By Garrett Fagan
Turkey rivals only Italy in the depth of its cultural heritage; arguably, it even outstrips it. With a history traceable back into the Stone Age, few places you can visit lay claim to such a deep and rich historical tapestry. Three sites in particular illustrate these points.
Hattusas was the capital city of the Hittites, the only imperial power to rule their realm from inland Anatolia. Here the Hittites, at their most powerful between 1400 and 1200 BCE, erected massive structures of mudbrick on stone foundations. From this city, home to perhaps 40,000 at its height, the Hittites reached the Aegean Sea to the west and challenged the Pharoahs of Egypt for control of Syria to their south.
The other premier Bronze Age site in Turkey is Troy, in the North Western corner of the country. It is, to be sure, a small site in comparison to the likes of Hattusas or Ephesus, but few places are more evocative. Tales of the Trojan War form one of the cardinal cycles of Greek myth, endlessly retold in the poetry of Homer, the tragedies of the classical Greek dramatists, and almost all media of art (including modern film). At the site of Troy, excavated since 1870, you will stand on this storied ground yourself and survey the complexities of what has been found there, how it relates to Homeric epic (if at all), and what it all means. A dazzling experience.

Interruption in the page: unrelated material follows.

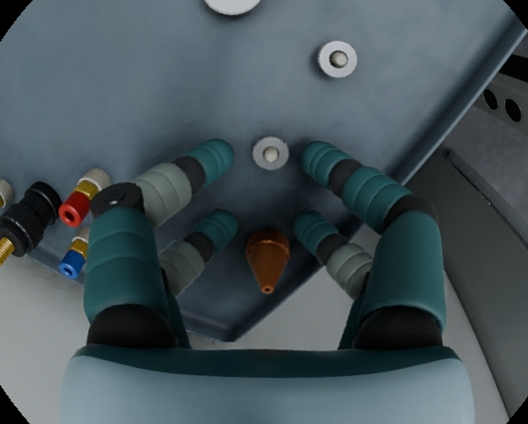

Finally, there is Ephesus. One of the richest Greek cities on the ancient coast of Asia Minor, home to one of the Seven Wonders of the Ancient World (the Temple of Artemis), and the Roman city, the capital city of the province of Asia, one of the richest regions of the empire. The ruins of the city cannot conceal this former prosperity: marbled and porticoes streets, vast bath complexes, commemorative arches, a huge theater, affluent houses ranged on a hillside near the forum with marble wall panels, mosaics and frescoes still in place – all bespeak the former power and richness of this magnificent city.

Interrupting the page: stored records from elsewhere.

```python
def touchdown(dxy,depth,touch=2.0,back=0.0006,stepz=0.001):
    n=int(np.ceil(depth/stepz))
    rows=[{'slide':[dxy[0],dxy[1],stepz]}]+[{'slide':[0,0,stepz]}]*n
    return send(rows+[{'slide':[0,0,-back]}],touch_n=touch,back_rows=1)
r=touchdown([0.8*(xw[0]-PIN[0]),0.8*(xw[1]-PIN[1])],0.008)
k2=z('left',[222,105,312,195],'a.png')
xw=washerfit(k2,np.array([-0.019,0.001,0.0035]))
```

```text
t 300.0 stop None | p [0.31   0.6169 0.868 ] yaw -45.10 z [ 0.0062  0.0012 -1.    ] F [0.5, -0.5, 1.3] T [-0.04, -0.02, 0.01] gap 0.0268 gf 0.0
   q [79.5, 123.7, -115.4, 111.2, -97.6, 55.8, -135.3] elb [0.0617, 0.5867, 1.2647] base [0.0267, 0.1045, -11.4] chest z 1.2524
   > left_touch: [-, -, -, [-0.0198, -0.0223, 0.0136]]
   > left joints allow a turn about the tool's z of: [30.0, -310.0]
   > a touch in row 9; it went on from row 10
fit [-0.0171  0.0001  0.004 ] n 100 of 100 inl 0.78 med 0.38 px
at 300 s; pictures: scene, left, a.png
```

At all three of these sites, Far Horizons has arranged private tours of the excavations… And this is just the tip of the iceberg. There is the bizarre, alien landscape of Cappadocia, riddled with rock-cut dwellings and Byzantine churches; the holy city of Konya, birthplace of the whirling Dervishes; the mountaintop city of Sagalassos affording spectacular views of the valleys and plains below; and, of course, the majesty of Constantinople/Istanbul, a city at once ancient and modern, classical and cosmopolitan, marvelously sited at the mouth of the Bosphorus straits that separate Europe from Asia. Turkey has it all, and it’s there for your taking!